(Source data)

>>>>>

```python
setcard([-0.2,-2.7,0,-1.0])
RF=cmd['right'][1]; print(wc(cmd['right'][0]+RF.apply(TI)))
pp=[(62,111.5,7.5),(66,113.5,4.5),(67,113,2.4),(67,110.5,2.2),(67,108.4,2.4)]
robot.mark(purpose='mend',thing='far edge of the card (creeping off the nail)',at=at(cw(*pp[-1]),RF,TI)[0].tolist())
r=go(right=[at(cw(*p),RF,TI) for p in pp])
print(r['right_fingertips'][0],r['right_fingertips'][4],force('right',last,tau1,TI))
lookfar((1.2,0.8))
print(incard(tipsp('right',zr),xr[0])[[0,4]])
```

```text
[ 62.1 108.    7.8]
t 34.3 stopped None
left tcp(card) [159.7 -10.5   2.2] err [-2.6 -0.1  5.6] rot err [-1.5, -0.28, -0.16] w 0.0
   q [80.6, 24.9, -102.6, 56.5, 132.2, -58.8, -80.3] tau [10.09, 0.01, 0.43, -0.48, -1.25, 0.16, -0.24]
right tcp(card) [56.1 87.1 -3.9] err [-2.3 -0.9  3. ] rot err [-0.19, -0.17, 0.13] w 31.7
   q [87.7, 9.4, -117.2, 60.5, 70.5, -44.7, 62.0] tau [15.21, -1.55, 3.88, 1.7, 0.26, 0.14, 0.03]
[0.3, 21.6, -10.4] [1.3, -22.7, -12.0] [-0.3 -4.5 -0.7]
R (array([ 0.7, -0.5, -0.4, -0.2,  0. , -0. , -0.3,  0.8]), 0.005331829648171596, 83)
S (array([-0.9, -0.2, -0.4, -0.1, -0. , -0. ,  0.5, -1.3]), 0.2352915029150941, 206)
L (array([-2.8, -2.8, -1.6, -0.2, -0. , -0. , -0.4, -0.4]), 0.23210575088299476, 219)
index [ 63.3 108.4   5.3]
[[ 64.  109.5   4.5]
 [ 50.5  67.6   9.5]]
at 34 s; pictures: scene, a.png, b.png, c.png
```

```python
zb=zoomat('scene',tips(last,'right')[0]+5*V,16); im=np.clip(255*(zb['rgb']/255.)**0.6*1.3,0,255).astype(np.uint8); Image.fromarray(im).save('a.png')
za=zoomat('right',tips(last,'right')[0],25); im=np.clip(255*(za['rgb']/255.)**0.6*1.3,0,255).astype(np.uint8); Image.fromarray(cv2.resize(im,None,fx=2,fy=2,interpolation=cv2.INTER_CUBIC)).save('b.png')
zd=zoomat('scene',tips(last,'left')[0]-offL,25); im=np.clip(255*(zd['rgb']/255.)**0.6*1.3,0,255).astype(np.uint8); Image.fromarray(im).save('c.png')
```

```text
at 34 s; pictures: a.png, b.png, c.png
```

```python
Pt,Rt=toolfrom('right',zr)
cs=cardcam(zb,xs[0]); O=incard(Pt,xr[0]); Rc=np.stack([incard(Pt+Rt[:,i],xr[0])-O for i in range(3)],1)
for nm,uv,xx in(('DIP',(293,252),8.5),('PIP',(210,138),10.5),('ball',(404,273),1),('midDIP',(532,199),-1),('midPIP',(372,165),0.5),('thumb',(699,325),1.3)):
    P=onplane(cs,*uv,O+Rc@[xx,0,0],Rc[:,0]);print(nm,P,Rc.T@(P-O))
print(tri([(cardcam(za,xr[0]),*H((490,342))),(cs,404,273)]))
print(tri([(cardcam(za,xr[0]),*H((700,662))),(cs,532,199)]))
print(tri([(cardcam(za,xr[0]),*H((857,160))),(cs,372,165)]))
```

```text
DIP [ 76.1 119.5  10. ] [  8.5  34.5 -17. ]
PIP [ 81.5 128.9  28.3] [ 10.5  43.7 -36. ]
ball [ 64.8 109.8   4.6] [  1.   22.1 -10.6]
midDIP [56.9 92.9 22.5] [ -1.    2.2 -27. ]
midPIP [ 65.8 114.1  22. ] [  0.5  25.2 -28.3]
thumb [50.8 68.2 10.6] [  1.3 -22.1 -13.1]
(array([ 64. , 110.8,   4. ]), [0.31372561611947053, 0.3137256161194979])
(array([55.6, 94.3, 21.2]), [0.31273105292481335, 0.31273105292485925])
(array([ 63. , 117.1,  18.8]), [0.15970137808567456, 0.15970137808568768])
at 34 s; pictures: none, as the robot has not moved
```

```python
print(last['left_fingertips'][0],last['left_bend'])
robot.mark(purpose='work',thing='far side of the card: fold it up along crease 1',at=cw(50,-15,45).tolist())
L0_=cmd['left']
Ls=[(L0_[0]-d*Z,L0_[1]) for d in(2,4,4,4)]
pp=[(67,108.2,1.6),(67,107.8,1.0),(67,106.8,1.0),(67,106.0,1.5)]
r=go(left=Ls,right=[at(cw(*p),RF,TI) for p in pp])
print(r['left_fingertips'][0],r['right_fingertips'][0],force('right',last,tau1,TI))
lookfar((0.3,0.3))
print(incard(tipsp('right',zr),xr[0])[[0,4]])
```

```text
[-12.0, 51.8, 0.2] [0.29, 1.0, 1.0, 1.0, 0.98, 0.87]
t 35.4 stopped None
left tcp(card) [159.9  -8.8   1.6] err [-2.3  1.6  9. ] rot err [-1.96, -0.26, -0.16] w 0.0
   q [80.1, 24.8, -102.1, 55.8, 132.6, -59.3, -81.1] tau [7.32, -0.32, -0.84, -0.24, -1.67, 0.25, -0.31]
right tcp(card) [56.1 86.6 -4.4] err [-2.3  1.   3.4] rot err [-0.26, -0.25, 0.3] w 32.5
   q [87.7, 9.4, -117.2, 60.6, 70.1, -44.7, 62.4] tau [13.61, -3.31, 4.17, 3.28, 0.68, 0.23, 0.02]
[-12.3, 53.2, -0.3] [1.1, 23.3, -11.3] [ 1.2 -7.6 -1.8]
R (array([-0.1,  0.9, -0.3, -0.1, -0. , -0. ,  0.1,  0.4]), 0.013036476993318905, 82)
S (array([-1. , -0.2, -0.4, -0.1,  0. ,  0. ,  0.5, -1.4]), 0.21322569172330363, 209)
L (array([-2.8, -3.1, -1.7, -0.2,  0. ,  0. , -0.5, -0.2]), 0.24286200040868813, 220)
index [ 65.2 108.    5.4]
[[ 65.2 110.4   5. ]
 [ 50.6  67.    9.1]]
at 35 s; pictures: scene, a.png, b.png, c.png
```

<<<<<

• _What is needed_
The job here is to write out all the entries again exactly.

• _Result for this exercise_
```python
setcard([-0.2,-2.7,0,-1.0])
RF=cmd['right'][1]; print(wc(cmd['right'][0]+RF.apply(TI)))
pp=[(62,111.5,7.5),(66,113.5,4.5),(67,113,2.4),(67,110.5,2.2),(67,108.4,2.4)]
robot.mark(purpose='mend',thing='far edge of the card (creeping off the nail)',at=at(cw(*pp[-1]),RF,TI)[0].tolist())
r=go(right=[at(cw(*p),RF,TI) for p in pp])
print(r['right_fingertips'][0],r['right_fingertips'][4],force('right',last,tau1,TI))
lookfar((1.2,0.8))
print(incard(tipsp('right',zr),xr[0])[[0,4]])
```

```text
[ 62.1 108.    7.8]
t 34.3 stopped None
left tcp(card) [159.7 -10.5   2.2] err [-2.6 -0.1  5.6] rot err [-1.5, -0.28, -0.16] w 0.0
   q [80.6, 24.9, -102.6, 56.5, 132.2, -58.8, -80.3] tau [10.09, 0.01, 0.43, -0.48, -1.25, 0.16, -0.24]
right tcp(card) [56.1 87.1 -3.9] err [-2.3 -0.9  3. ] rot err [-0.19, -0.17, 0.13] w 31.7
   q [87.7, 9.4, -117.2, 60.5, 70.5, -44.7, 62.0] tau [15.21, -1.55, 3.88, 1.7, 0.26, 0.14, 0.03]
[0.3, 21.6, -10.4] [1.3, -22.7, -12.0] [-0.3 -4.5 -0.7]
R (array([ 0.7, -0.5, -0.4, -0.2,  0. , -0. , -0.3,  0.8]), 0.005331829648171596, 83)
S (array([-0.9, -0.2, -0.4, -0.1, -0. , -0. ,  0.5, -1.3]), 0.2352915029150941, 206)
L (array([-2.8, -2.8, -1.6, -0.2, -0. , -0. , -0.4, -0.4]), 0.23210575088299476, 219)
index [ 63.3 108.4   5.3]
[[ 64.  109.5   4.5]
 [ 50.5  67.6   9.5]]
at 34 s; pictures: scene, a.png, b.png, c.png
```

```python
zb=zoomat('scene',tips(last,'right')[0]+5*V,16); im=np.clip(255*(zb['rgb']/255.)**0.6*1.3,0,255).astype(np.uint8); Image.fromarray(im).save('a.png')
za=zoomat('right',tips(last,'right')[0],25); im=np.clip(255*(za['rgb']/255.)**0.6*1.3,0,255).astype(np.uint8); Image.fromarray(cv2.resize(im,None,fx=2,fy=2,interpolation=cv2.INTER_CUBIC)).save('b.png')
zd=zoomat('scene',tips(last,'left')[0]-offL,25); im=np.clip(255*(zd['rgb']/255.)**0.6*1.3,0,255).astype(np.uint8); Image.fromarray(im).save('c.png')
```

```text
at 34 s; pictures: a.png, b.png, c.png
```

```python
Pt,Rt=toolfrom('right',zr)
cs=cardcam(zb,xs[0]); O=incard(Pt,xr[0]); Rc=np.stack([incard(Pt+Rt[:,i],xr[0])-O for i in range(3)],1)
for nm,uv,xx in(('DIP',(293,252),8.5),('PIP',(210,138),10.5),('ball',(404,273),1),('midDIP',(532,199),-1),('midPIP',(372,165),0.5),('thumb',(699,325),1.3)):
    P=onplane(cs,*uv,O+Rc@[xx,0,0],Rc[:,0]);print(nm,P,Rc.T@(P-O))
print(tri([(cardcam(za,xr[0]),*H((490,342))),(cs,404,273)]))
print(tri([(cardcam(za,xr[0]),*H((700,662))),(cs,532,199)]))
print(tri([(cardcam(za,xr[0]),*H((857,160))),(cs,372,165)]))
```

```text
DIP [ 76.1 119.5  10. ] [  8.5  34.5 -17. ]
PIP [ 81.5 128.9  28.3] [ 10.5  43.7 -36. ]
ball [ 64.8 109.8   4.6] [  1.   22.1 -10.6]
midDIP [56.9 92.9 22.5] [ -1.    2.2 -27. ]
midPIP [ 65.8 114.1  22. ] [  0.5  25.2 -28.3]
thumb [50.8 68.2 10.6] [  1.3 -22.1 -13.1]
(array([ 64. , 110.8,   4. ]), [0.31372561611947053, 0.3137256161194979])
(array([55.6, 94.3, 21.2]), [0.31273105292481335, 0.31273105292485925])
(array([ 63. , 117.1,  18.8]), [0.15970137808567456, 0.15970137808568768])
at 34 s; pictures: none, as the robot has not moved
```

```python
print(last['left_fingertips'][0],last['left_bend'])
robot.mark(purpose='work',thing='far side of the card: fold it up along crease 1',at=cw(50,-15,45).tolist())
L0_=cmd['left']
Ls=[(L0_[0]-d*Z,L0_[1]) for d in(2,4,4,4)]
pp=[(67,108.2,1.6),(67,107.8,1.0),(67,106.8,1.0),(67,106.0,1.5)]
r=go(left=Ls,right=[at(cw(*p),RF,TI) for p in pp])
print(r['left_fingertips'][0],r['right_fingertips'][0],force('right',last,tau1,TI))
lookfar((0.3,0.3))
print(incard(tipsp('right',zr),xr[0])[[0,4]])
```

```text
[-12.0, 51.8, 0.2] [0.29, 1.0, 1.0, 1.0, 0.98, 0.87]
t 35.4 stopped None
left tcp(card) [159.9  -8.8   1.6] err [-2.3  1.6  9. ] rot err [-1.96, -0.26, -0.16] w 0.0
   q [80.1, 24.8, -102.1, 55.8, 132.6, -59.3, -81.1] tau [7.32, -0.32, -0.84, -0.24, -1.67, 0.25, -0.31]
right tcp(card) [56.1 86.6 -4.4] err [-2.3  1.   3.4] rot err [-0.26, -0.25, 0.3] w 32.5
   q [87.7, 9.4, -117.2, 60.6, 70.1, -44.7, 62.4] tau [13.61, -3.31, 4.17, 3.28, 0.68, 0.23, 0.02]
[-12.3, 53.2, -0.3] [1.1, 23.3, -11.3] [ 1.2 -7.6 -1.8]
R (array([-0.1,  0.9, -0.3, -0.1, -0. , -0. ,  0.1,  0.4]), 0.013036476993318905, 82)
S (array([-1. , -0.2, -0.4, -0.1,  0. ,  0. ,  0.5, -1.4]), 0.21322569172330363, 209)
L (array([-2.8, -3.1, -1.7, -0.2,  0. ,  0. , -0.5, -0.2]), 0.24286200040868813, 220)
index [ 65.2 108.    5.4]
[[ 65.2 110.4   5. ]
 [ 50.6  67.    9.1]]
at 35 s; pictures: scene, a.png, b.png, c.png
```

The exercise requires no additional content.